Я вспомнил про чемодан. Он лежал в шкафу, чужой, покалеченный, с вырванным жалом и уже не опасный. Но он лежал там и таил в себе что-то неведомое, какие-то брошенные в спешке вещи, являвшиеся более или менее важными деталями жизни его владельца. Он стал как бы живым существом, связанным со мной. Отрезок чьей-то жизни покоился в моем шкафу. Я здорово зацепился за эту жизнь, поскольку меня ведь чуть было не шлепнули. И мне вдруг почудилось, что я не одинок, что некий доброжелательный недоброжелатель затаился в моей квартире. Следовало извлечь его на свет божий, приглядеться к нему, порешить дело. Но как? Уж очень неконкретное было дело.

Я извлек чемодан из шкафа и поставил его на стол. Сверху оказалась рубашка с отпечатавшимся на ней силуэтом револьвера. Я торопливо разгладил ее, что было бессмыслицей, так как рубашку я тут же вынул. Под ней были весьма странные вещи: разбитая чашка и кулек с рассыпавшимся сахаром, зубная паста, фотография папы римского с дарственной надписью архиепископу реймсскому, каковым Э. Д. скорее всего не являлся, томик стихов Поля Валери, три пачки сигарет «Голуаз», одну из них я вскрыл, достал сигарету и закурил. Какие-то циркуляры, письмо на розовой бумаге без конверта, пластинка с песнями Фогга, лиловые конфеты, вешалка, один лаковый башмак, лупа, теннисный мяч, женская фотография в серебряной оправе, печати и штемпельная подушка. Остальное место в чемодане занимали какие-то книжечки, оказавшиеся французскими паспортами. Все это вместе казалось неодушевленным и обезличенным, хаотичным и случайным, из всего этого возникала скорее картина панического страха, нежели образ человеческой индивидуальности. Чемодан разочаровал меня. Он не заполнил пустоты в моей душе, на что я втайне рассчитывал. Я взял в руки письмо на розовой бумаге.

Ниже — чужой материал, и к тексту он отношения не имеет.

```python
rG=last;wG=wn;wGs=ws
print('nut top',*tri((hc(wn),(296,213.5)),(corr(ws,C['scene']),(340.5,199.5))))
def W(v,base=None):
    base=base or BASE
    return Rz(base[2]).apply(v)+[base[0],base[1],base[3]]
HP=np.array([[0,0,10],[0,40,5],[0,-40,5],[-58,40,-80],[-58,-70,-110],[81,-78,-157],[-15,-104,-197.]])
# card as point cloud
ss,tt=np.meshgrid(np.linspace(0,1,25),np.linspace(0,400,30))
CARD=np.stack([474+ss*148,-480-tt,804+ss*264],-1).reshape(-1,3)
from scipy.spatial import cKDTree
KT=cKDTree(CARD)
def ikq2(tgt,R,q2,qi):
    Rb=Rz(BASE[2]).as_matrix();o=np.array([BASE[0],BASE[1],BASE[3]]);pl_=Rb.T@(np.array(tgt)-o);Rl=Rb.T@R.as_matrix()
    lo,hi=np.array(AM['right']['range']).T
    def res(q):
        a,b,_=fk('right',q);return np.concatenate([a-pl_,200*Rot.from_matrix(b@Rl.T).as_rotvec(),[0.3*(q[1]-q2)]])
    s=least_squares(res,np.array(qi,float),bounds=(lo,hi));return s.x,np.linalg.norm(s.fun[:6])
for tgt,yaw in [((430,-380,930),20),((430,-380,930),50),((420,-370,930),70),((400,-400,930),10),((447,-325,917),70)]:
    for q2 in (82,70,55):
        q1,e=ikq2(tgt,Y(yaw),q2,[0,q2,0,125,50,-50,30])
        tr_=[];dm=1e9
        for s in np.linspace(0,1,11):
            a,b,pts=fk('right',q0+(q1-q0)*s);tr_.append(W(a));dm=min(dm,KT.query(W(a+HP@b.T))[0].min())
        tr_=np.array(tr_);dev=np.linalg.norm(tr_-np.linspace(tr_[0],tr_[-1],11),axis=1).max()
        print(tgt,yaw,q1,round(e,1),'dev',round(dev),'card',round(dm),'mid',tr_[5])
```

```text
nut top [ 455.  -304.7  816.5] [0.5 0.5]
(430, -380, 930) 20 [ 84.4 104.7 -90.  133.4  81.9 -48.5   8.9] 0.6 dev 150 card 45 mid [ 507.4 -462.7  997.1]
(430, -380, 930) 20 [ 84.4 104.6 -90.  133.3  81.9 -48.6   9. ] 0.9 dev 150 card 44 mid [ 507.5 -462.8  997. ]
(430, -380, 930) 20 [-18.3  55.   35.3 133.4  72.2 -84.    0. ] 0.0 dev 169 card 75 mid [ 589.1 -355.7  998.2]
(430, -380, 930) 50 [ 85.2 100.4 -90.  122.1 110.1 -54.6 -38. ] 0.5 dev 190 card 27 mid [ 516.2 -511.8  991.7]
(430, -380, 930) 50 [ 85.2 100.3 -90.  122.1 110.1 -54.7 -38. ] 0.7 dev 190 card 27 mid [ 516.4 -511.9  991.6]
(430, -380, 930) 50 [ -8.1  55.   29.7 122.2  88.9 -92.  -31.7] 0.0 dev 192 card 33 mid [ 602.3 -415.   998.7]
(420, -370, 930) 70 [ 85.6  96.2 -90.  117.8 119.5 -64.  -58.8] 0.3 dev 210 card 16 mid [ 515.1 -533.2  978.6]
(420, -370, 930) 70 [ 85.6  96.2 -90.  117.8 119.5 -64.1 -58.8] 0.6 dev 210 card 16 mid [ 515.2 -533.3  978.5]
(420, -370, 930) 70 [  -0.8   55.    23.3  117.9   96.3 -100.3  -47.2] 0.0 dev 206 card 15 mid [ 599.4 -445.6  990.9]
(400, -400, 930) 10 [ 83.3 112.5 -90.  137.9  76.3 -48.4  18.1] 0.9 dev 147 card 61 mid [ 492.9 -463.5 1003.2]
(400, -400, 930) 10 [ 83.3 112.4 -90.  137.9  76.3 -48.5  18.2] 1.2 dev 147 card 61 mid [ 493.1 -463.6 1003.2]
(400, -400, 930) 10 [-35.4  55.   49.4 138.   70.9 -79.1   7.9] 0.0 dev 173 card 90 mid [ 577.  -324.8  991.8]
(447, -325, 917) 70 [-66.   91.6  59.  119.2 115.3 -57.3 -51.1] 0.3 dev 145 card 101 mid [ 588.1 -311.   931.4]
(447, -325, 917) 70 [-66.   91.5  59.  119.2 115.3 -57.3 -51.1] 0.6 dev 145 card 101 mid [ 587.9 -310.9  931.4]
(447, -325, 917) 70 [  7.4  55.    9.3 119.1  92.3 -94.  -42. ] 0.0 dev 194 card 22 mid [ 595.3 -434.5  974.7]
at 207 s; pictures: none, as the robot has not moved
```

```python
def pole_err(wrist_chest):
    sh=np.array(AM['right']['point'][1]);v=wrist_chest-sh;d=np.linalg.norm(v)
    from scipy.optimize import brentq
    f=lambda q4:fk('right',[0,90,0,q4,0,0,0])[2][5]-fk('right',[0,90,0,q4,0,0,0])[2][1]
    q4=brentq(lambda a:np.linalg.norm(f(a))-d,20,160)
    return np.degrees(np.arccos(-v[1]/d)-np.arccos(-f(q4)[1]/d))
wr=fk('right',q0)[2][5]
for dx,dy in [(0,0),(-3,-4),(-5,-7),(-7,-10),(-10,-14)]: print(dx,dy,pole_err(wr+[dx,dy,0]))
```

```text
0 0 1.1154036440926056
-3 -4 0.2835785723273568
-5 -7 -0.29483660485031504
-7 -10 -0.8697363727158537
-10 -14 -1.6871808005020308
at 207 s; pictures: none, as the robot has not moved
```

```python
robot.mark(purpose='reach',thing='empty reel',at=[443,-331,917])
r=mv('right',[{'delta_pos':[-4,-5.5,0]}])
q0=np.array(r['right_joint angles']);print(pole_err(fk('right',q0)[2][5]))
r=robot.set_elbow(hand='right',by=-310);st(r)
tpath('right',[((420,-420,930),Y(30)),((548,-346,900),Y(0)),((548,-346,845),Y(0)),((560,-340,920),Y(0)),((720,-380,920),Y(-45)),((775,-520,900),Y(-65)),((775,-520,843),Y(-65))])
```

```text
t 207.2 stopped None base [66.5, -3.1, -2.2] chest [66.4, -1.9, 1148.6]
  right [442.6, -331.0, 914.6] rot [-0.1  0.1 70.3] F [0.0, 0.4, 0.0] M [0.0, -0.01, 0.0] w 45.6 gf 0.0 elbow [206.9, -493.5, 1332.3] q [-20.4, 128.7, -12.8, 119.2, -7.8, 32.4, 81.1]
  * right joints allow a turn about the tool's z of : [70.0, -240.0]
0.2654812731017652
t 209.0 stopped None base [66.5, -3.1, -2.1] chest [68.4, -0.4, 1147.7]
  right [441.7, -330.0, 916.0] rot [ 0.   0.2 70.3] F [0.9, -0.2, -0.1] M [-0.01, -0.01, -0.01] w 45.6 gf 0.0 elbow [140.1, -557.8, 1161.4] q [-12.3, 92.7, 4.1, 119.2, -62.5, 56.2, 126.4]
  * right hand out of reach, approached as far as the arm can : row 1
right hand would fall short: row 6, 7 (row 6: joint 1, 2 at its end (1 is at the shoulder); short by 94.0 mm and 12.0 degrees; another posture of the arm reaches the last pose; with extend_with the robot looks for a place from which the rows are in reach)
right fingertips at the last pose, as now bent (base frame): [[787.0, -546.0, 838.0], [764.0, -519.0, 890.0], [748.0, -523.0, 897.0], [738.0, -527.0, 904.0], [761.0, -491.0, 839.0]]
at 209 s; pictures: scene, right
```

«Mon cher, mon très très cher…» [12]

Звучало это очень нежно. Розовое письмо. Я понюхал его: странный, прелестный, хотя и неопределенный запах. Быть может, от письма веяло ароматом женщины на прогулке по утренней росе или чем-то в этом роде. Впрочем, далее там и в самом деле шла речь об утренней прогулке. Французский я знал превосходно. Немецкий с пятого на десятое, поскольку жил в Цоппоте, а французский блестяще, благодаря бонне-француженке, которую родители нам, детям, наняли из снобизма. Однажды я застукал отца с нашей бонной на кушетке. Для меня это имело роковые последствия: я привык молча и лицемерно брать взятки. Отец перестраховывался, не будучи на сто процентов уверенным, что я накрыл его, а я всячески этим пользовался.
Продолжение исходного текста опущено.